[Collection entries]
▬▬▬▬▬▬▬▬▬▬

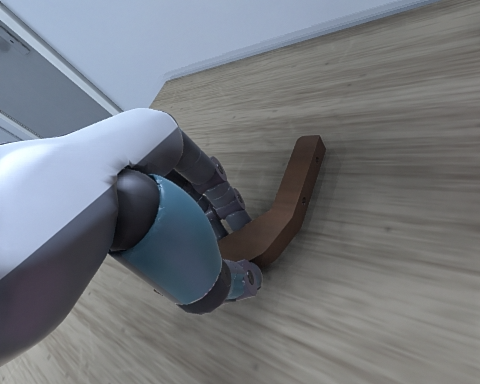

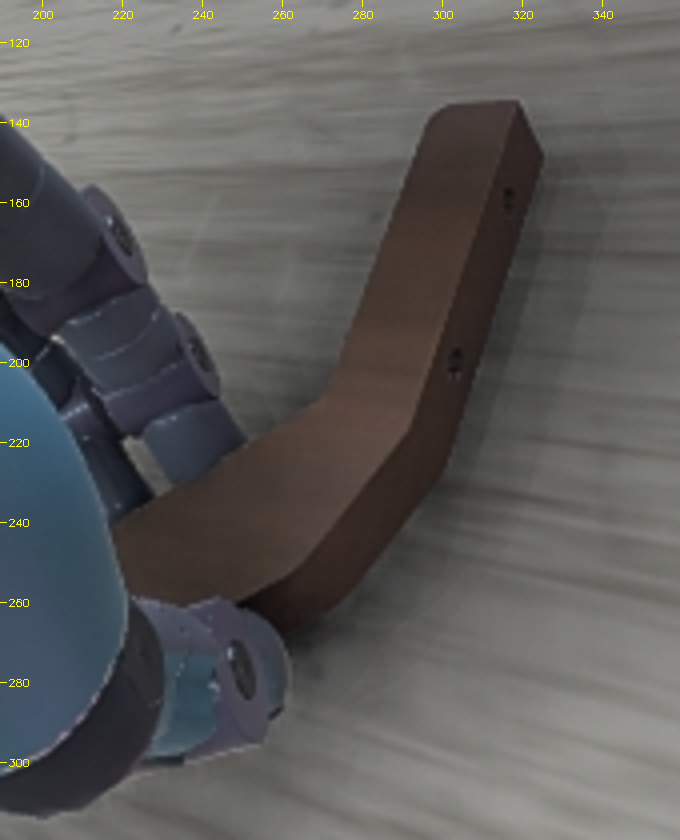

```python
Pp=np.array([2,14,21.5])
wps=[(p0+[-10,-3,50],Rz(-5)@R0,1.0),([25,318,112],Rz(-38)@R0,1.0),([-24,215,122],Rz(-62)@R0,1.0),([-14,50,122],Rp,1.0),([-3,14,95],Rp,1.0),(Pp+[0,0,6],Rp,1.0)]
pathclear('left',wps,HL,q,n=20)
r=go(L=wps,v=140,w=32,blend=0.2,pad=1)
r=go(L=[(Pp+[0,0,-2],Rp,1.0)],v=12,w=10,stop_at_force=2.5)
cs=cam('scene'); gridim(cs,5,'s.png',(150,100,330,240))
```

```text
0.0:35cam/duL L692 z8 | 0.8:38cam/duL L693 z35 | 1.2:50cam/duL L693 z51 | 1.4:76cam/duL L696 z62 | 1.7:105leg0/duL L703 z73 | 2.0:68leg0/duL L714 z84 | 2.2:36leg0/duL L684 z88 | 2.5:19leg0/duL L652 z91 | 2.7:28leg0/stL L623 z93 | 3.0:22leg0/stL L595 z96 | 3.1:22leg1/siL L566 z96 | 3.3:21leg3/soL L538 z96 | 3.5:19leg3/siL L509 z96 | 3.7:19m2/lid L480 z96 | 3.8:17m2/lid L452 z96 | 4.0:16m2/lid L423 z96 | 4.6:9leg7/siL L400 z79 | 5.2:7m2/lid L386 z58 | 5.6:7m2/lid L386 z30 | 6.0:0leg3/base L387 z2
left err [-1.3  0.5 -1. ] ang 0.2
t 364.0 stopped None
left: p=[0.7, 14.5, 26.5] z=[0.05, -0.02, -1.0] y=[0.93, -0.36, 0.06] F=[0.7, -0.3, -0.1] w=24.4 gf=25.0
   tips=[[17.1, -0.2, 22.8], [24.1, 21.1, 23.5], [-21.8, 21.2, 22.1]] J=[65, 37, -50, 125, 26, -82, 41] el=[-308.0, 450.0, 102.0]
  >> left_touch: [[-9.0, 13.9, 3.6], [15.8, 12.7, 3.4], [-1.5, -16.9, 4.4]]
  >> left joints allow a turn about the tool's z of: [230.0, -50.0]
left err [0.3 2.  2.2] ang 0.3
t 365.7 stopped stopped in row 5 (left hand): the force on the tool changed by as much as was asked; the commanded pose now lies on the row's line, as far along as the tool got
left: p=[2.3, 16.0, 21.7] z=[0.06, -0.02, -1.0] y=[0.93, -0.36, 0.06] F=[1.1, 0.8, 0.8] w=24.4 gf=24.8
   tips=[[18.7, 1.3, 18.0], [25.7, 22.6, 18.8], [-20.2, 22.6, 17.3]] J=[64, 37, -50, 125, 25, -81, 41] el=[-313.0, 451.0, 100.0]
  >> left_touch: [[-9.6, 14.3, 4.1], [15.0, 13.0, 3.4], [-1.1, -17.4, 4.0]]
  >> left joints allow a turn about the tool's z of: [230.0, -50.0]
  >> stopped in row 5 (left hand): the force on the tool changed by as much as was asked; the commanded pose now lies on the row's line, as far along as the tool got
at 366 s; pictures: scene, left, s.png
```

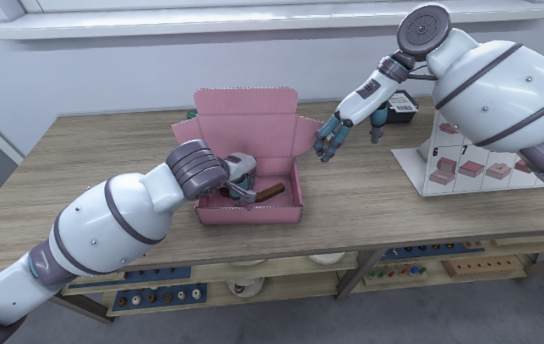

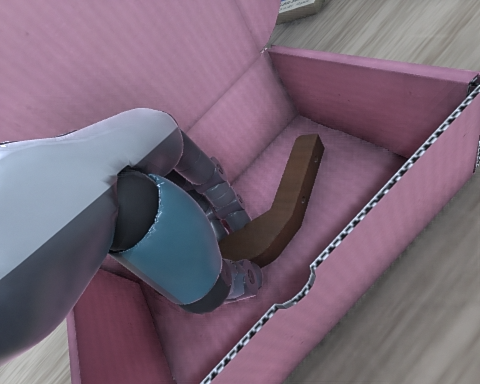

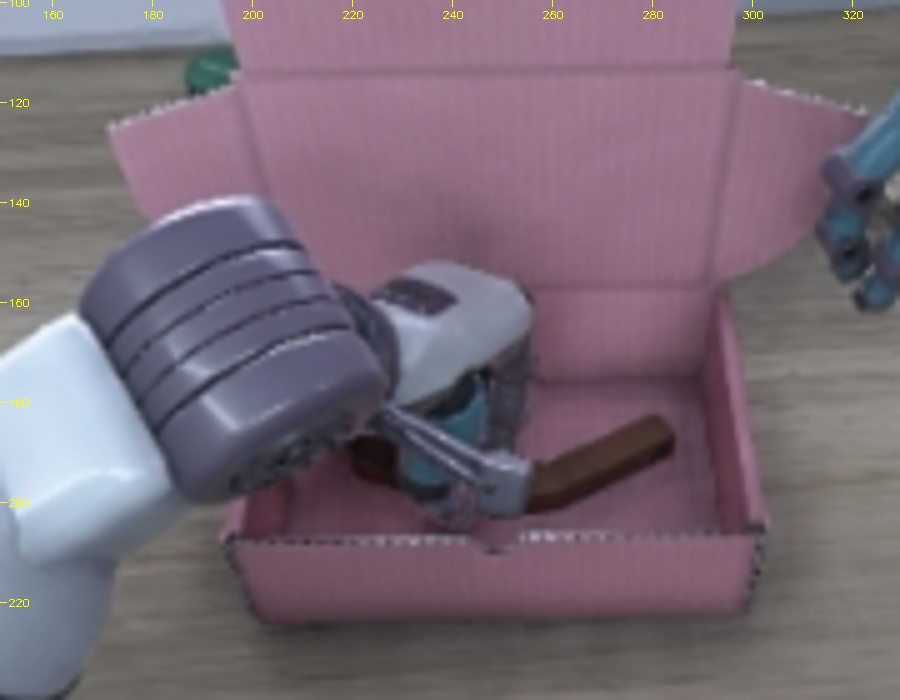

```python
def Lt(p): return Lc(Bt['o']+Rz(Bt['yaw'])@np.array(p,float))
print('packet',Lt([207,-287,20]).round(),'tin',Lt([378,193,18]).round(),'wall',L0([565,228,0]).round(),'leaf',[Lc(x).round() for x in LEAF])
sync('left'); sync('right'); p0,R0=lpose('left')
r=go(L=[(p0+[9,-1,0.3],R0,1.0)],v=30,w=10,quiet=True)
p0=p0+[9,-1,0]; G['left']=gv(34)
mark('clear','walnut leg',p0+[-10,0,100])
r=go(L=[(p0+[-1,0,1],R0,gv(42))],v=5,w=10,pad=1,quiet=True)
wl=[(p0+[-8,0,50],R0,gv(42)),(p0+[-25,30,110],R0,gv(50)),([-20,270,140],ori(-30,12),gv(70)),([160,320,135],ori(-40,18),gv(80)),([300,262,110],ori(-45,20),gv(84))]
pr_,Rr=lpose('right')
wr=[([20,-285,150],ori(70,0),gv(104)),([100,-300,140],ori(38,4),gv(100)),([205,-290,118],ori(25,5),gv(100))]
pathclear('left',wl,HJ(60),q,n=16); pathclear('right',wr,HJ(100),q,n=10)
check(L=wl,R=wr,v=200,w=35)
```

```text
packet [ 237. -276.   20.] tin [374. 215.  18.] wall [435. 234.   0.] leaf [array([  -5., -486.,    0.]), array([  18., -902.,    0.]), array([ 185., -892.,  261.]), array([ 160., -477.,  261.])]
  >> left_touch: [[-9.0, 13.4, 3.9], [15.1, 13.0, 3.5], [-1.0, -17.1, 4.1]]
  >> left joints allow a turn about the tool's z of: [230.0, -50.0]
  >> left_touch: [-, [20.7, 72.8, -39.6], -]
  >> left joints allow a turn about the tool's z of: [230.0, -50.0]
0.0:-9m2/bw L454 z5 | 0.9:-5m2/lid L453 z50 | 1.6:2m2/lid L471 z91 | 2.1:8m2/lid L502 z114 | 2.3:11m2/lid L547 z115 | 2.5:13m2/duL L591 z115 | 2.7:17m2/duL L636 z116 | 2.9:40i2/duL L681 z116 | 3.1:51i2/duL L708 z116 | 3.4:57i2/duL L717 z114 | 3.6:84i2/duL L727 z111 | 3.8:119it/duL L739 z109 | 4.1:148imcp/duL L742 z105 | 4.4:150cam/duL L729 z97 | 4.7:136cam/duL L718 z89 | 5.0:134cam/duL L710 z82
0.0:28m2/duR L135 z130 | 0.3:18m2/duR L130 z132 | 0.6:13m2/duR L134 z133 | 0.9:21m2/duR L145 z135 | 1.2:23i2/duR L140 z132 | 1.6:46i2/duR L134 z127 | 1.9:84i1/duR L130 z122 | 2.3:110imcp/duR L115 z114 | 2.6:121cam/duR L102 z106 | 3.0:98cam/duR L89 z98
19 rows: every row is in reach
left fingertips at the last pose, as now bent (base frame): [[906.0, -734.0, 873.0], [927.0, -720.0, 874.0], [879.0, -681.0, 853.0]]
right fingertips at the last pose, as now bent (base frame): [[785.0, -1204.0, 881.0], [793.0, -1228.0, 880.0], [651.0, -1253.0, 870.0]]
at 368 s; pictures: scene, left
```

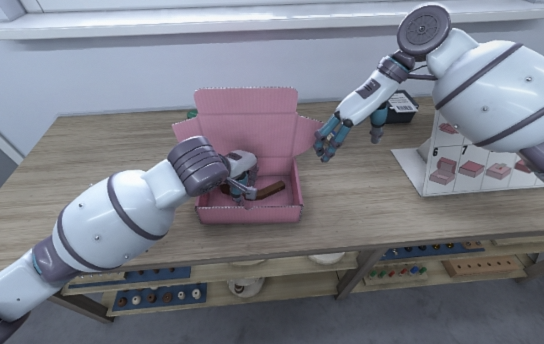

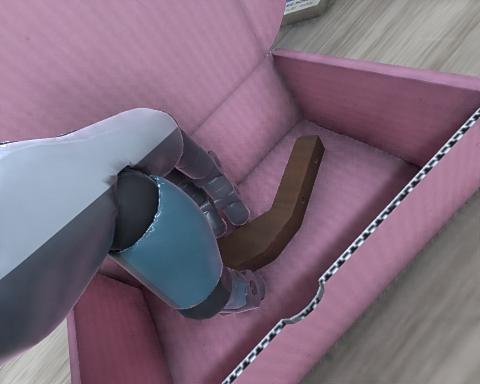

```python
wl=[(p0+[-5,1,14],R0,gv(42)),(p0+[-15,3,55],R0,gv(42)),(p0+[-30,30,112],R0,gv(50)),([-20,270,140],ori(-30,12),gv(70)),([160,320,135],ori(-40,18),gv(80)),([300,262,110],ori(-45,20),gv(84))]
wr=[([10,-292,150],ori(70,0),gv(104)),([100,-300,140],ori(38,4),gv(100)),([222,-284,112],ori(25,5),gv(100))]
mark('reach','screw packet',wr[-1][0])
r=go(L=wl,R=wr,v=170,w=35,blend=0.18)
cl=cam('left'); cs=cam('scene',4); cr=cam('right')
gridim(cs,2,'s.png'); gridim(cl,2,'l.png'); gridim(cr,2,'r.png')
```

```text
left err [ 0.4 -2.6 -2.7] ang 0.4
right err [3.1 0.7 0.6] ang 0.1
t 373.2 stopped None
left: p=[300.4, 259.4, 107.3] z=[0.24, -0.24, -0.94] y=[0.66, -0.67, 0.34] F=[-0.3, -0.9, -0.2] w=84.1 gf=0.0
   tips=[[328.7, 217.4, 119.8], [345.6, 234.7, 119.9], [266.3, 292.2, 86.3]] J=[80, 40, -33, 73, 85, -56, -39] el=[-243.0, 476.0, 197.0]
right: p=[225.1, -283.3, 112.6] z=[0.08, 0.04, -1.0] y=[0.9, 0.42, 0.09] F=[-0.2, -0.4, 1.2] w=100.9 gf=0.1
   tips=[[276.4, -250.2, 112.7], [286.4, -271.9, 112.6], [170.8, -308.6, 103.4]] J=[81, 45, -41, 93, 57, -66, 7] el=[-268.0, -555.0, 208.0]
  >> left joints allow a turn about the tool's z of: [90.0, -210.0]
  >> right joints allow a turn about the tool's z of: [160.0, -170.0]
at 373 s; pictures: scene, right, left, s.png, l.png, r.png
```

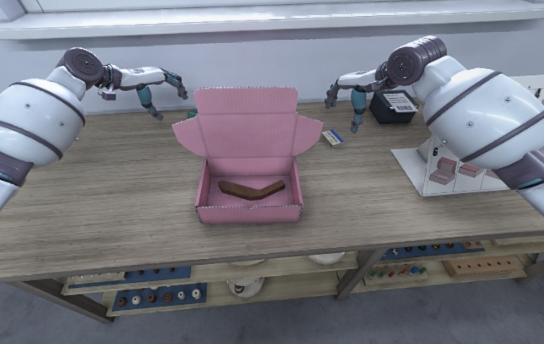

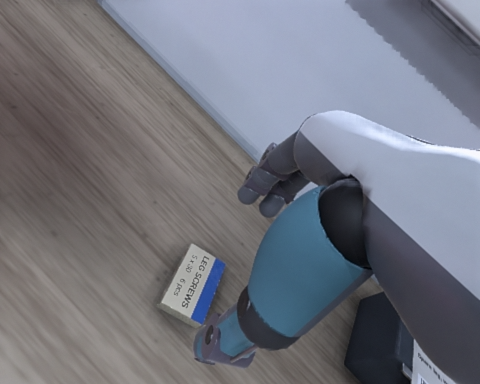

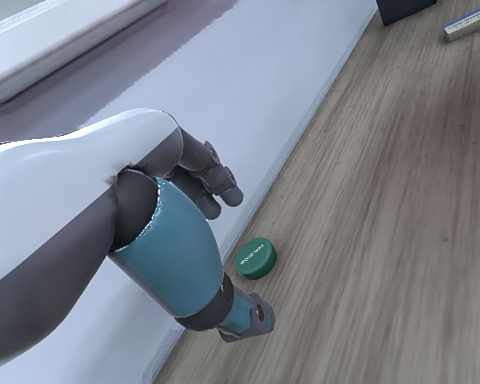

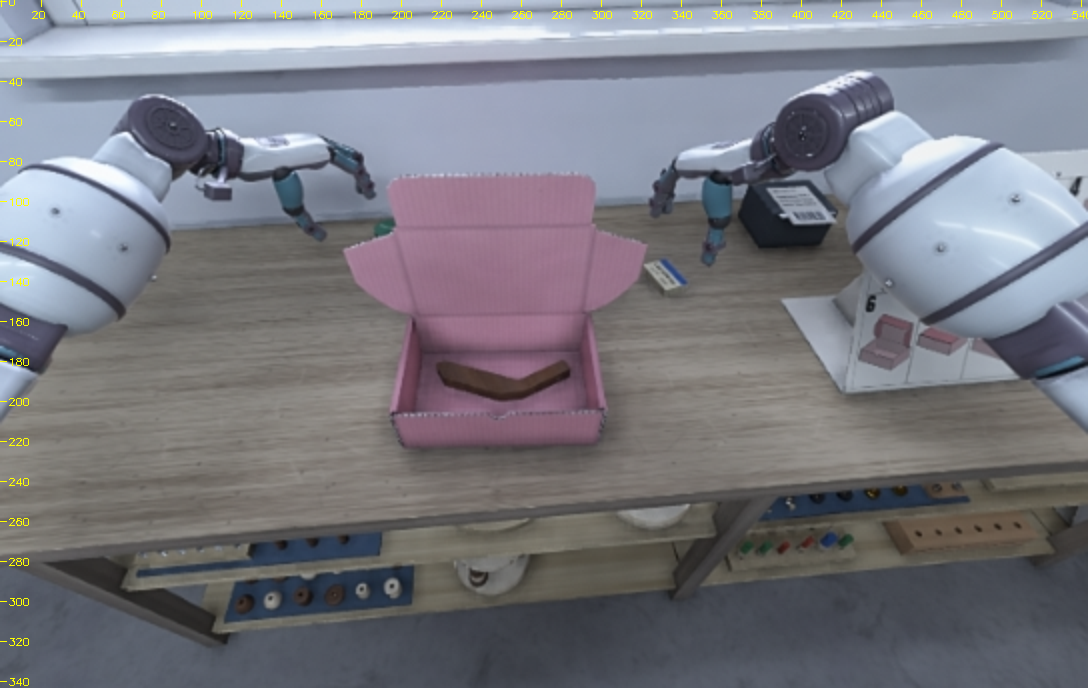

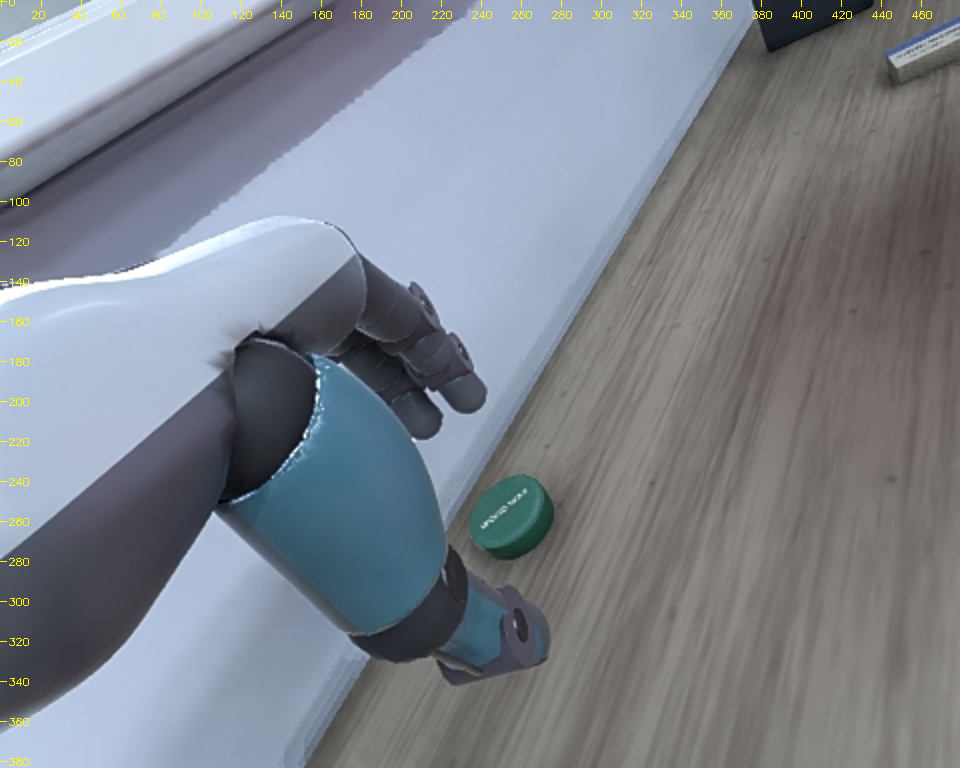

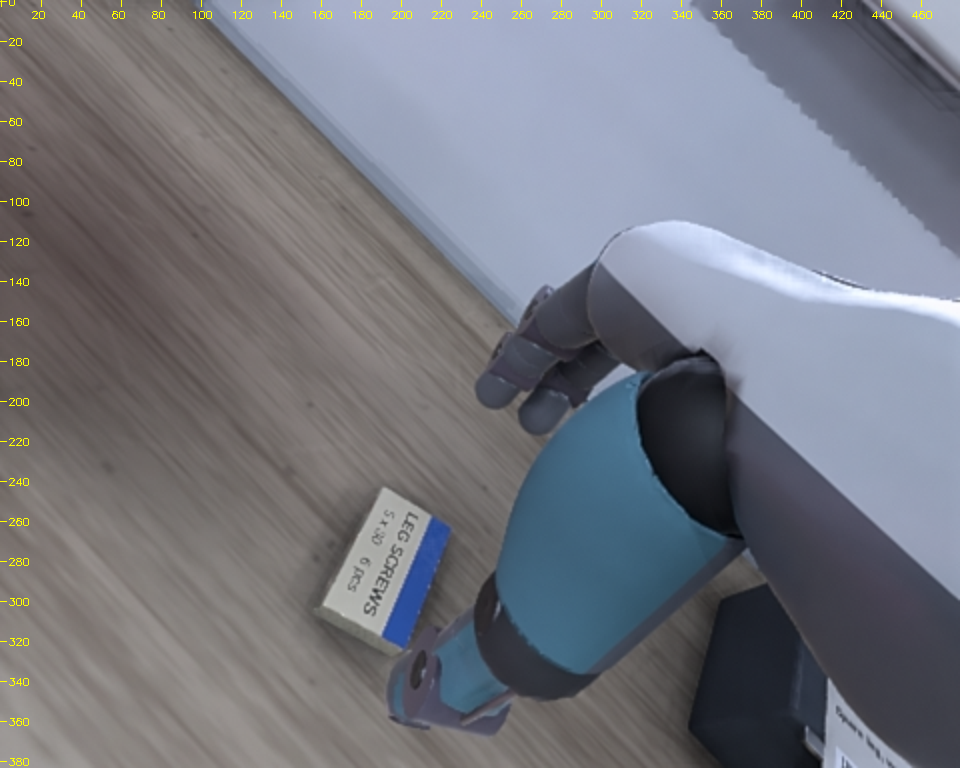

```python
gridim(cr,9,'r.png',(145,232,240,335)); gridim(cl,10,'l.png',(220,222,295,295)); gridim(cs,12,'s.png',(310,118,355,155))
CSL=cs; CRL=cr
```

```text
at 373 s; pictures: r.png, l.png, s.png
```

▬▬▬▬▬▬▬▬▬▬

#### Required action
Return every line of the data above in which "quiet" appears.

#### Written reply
r=go(L=[(p0+[9,-1,0.3],R0,1.0)],v=30,w=10,quiet=True)
r=go(L=[(p0+[-1,0,1],R0,gv(42))],v=5,w=10,pad=1,quiet=True)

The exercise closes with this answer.